Et maintenant voici la fin de l’histoire.


Après un temps qui lui parut très long et qui ne l’était pas, Schatzlein s’ennuya de la monotonie de la vie qu’elle menait auprès de Maître Jean ; celui-ci la jugeait à présent sans indulgence, ayant vite reconnu qu’il avait été abusé par un charme et il regrettait Petit Génie du fond de son cœur, sans oser se l’avouer.


Souvent, à son tour, elle jetait les yeux sur l’horizon qui lui semblait limité, et vers le chemin d’où pouvait venir l’Aventure, l’Amour et la Liberté.


Elle les rencontra sous la forme d’un homme de sa race qui portait sur l’épaule un lot de marchandises diverses, s’évertuant à découvrir dans cette île, complètement déserte, une improbable clientèle.
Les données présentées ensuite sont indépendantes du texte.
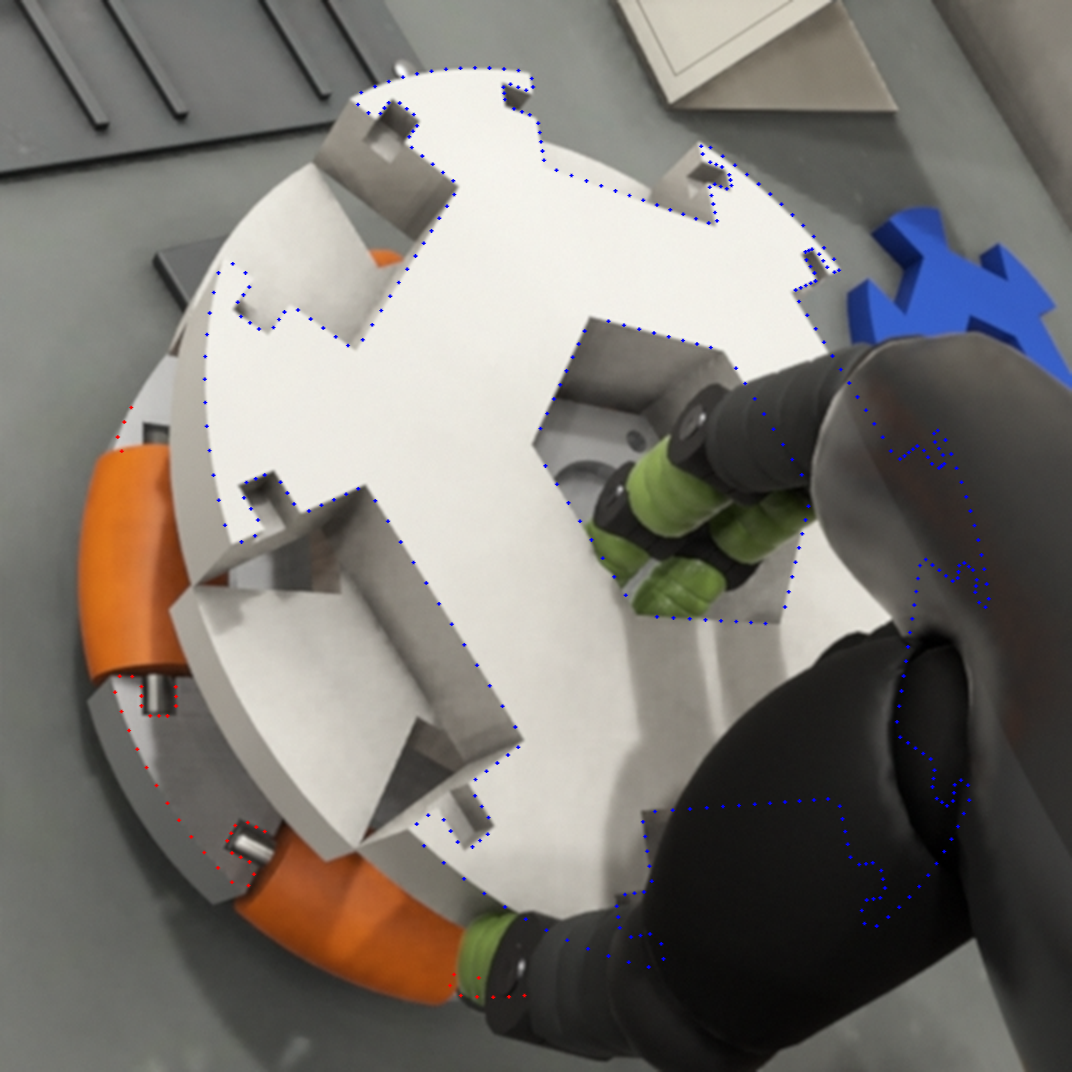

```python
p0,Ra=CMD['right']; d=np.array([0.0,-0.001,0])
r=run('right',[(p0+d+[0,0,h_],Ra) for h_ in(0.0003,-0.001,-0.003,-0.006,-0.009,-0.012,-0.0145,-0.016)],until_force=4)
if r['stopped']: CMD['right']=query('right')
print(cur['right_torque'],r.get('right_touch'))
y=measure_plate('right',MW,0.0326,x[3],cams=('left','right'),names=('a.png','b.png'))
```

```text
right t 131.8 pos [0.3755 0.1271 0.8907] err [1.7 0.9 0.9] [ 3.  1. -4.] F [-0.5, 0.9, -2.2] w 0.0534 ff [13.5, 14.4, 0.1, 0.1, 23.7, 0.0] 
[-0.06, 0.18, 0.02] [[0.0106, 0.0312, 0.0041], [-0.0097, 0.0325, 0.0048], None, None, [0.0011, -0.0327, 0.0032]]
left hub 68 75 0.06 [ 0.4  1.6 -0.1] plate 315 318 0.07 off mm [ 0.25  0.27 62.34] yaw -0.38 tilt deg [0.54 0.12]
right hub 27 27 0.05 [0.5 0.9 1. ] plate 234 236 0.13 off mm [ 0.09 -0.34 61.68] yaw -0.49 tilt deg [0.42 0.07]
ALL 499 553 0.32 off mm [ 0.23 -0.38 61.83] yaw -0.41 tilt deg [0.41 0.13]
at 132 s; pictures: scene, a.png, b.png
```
Il était assez jeune, fort, bien bâti ; elle s’avança vers lui et tout de suite le salua de la phrase qui, chaque fois, lui réussissait si bien. « C’est toi, je t’ai reconnu », puis elle s’offrit à lui porter la moitié du fardeau. Il accepta, et, sans tourner la tête, elle partit avec lui et jamais on n’en entendit parler.
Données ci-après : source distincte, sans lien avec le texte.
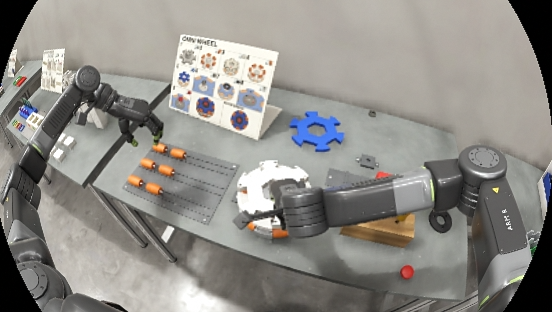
Resté seul, Maître Jean se prit à réfléchir. Il contempla son œuvre et n’en fut pas satisfait. Depuis la nuit fatale où l’ongle diabolique avait tracé sur la pierre le trait ineffaçable, il avait essayé en vain de conserver la ligne primitive du monument. Imperceptible, la déviation devenait de plus en plus évidente, enlevant à l’édifice sa direction, son but, sa portée. Désespéré mais courageux, il commença à démolir le travail des dernières années, et puis…, un jour, il vit arriver Petit Génie, toujours pareil à lui-même, toujours aussi gentil, aimable et sautillant. Il regarda à droite, regarda à gauche, s’assura que Maître Jean était bien seul et se jeta d’un seul élan dans ses bras, que son maître, très ému, lui tendait.


Alors il regarda la tour où restaient encore quelques traces de Schatzlein, il fit une petite moue ironique et dédaigneuse et, d’un bond, il fut au sommet, puis tout en commençant à jeter en bas les pierres amoncelées sans art et sans ordre, il cria à son maître : « Nous allons refaire tout cela, et très vite, et très bien. A l’ouvrage, mon maître, à l’ouvrage ! »

Peu à peu, jour après jour, la tour reprit sa forme, sa ligne, et s‘éleva lentement, mais sûrement, vers le ciel.

Seule la marque de l’ongle du diable persista, rien ne put l’effacer, et dans la suite des temps, on la montra aux hommes pour leur apprendre à se méfier des trop belles nuits, de l’orgueil et de l’ingratitude.


Marie-Louise Béhaine


Notes


(1) Viviane Smith – La première manière de René Béhaine (Doctorat d’Université Paris-Sorbonne, 1978).